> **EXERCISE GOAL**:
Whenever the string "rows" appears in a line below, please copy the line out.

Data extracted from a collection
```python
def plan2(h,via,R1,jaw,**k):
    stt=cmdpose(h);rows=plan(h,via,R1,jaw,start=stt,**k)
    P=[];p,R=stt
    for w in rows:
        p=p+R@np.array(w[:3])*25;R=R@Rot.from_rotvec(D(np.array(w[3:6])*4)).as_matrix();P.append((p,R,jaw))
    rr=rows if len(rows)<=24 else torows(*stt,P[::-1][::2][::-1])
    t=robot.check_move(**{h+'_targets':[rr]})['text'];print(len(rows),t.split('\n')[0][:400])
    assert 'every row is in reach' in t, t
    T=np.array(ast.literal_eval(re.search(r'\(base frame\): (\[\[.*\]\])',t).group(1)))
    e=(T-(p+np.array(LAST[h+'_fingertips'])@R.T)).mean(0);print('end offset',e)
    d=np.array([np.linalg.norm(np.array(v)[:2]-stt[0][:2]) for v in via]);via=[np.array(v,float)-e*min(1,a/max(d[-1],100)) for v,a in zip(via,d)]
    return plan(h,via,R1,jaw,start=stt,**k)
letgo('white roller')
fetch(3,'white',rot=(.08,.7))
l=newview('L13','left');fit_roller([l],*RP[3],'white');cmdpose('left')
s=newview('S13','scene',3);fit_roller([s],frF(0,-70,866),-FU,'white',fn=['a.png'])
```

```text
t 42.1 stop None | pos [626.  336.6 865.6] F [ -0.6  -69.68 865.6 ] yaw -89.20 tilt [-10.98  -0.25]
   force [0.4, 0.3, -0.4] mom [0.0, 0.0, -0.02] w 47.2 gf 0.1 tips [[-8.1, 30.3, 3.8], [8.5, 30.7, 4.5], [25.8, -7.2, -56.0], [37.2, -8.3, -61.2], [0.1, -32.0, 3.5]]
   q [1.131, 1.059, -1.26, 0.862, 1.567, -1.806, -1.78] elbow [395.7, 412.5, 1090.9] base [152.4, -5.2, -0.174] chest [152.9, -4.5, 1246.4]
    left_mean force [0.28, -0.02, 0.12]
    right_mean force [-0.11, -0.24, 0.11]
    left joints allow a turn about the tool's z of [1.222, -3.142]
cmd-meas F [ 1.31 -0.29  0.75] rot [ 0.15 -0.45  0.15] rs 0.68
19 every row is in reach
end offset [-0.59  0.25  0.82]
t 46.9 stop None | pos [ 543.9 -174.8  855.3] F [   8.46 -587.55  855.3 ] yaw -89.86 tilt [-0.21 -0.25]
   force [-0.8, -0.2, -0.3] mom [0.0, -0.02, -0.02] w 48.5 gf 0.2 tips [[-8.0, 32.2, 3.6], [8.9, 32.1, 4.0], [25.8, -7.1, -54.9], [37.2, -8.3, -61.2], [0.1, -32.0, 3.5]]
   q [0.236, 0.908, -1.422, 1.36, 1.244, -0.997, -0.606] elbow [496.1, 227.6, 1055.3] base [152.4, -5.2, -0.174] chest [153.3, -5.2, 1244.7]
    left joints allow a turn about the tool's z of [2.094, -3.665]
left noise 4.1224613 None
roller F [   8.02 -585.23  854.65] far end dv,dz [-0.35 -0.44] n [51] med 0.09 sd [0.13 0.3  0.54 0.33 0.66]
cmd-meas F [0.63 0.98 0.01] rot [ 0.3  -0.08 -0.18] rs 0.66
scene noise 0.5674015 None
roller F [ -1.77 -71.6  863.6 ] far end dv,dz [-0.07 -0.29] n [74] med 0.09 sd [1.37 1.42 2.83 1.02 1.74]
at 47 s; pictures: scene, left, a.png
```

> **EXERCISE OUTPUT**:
    stt=cmdpose(h);rows=plan(h,via,R1,jaw,start=stt,**k)
    for w in rows:
    rr=rows if len(rows)<=24 else torows(*stt,P[::-1][::2][::-1])
    t=robot.check_move(**{h+'_targets':[rr]})['text'];print(len(rows),t.split('\n')[0][:400])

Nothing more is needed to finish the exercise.